These tools will no longer be maintained as of December 31, 2024. Archived website can be found here. PubMed4Hh GitHub repository can be found here. Contact NLM Customer Service if you have questions.


PUBMED FOR HANDHELDS

Search MEDLINE/PubMed


  • Title: Split liver transplantation for acute Wilson's disease: new option for urgent recipient?
    Author: Andorno E, Miggino M, Panaro F, Morelli N, Bottino G, Casaccia M, Jarzembowski TM, Valente U.
    Journal: Hepatogastroenterology; 2007; 54(77):1567-9. PubMed ID: 17708301.
    Abstract:
    Wilson's disease is a rare metabolic disorder that may lead to fulminant hepatitis and subsequent liver failure. Herein, we present a case of split liver transplantation performed on a patient with acute Wilson's disease. A 27-year-old female with acute presentation of Wilson's disease and advanced neurological impairment, received a Right Split liver Graft (Segments: IV, V, VI, VII and VIII) transplant. The graft was obtained by an in situ splitting technique. The graft implantation was performed in a standard fashion. No acute rejection episodes of the organ occurred. The postoperative course was uneventful. The graft function, ceruloplasmine level and copper levels progressively normalized.

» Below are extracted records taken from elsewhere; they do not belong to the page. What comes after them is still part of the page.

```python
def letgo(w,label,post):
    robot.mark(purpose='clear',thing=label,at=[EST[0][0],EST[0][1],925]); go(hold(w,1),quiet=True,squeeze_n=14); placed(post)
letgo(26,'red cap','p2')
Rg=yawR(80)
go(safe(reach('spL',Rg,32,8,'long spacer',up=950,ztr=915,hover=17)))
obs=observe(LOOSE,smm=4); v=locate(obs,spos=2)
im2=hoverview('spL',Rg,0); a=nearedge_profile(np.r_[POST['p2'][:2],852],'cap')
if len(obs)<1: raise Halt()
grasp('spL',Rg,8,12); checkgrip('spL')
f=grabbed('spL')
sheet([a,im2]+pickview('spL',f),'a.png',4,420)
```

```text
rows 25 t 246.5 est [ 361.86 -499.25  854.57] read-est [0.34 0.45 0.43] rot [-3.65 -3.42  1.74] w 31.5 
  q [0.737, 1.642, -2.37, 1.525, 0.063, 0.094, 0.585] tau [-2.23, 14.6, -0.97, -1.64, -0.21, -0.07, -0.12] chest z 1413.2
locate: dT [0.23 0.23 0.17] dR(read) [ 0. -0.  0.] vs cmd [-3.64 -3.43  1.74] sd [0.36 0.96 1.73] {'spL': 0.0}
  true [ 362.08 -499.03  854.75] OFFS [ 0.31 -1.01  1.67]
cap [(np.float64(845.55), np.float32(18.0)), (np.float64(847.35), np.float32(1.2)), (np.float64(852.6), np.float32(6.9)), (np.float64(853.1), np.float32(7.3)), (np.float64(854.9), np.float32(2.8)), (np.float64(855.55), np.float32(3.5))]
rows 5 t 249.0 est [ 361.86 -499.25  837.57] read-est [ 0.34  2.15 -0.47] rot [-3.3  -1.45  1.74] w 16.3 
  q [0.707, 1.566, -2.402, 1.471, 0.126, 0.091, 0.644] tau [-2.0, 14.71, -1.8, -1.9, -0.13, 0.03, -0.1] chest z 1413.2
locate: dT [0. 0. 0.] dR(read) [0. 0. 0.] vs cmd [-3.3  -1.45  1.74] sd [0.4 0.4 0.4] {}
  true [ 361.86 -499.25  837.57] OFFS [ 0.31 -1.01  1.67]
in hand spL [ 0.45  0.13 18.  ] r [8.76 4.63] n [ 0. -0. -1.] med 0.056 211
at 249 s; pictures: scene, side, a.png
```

The patient totally recovered from neurological symptoms and the Kayser-Fleischer rings disappeared within one month. At 13 months of follow-up, the patient presented with no symptoms and in good condition. The current literature reports high preoperative mortality rate in patients that underwent partial liver graft for acute hepatic failure. However, our experience indicates that in situ split technique of liver may be a feasible and effective alternative to whole graft transplantation in urgent cases. Moreover, to our knowledge, this is the first successfully case of in situ split liver transplantation for acute Wilson's disease described in literature.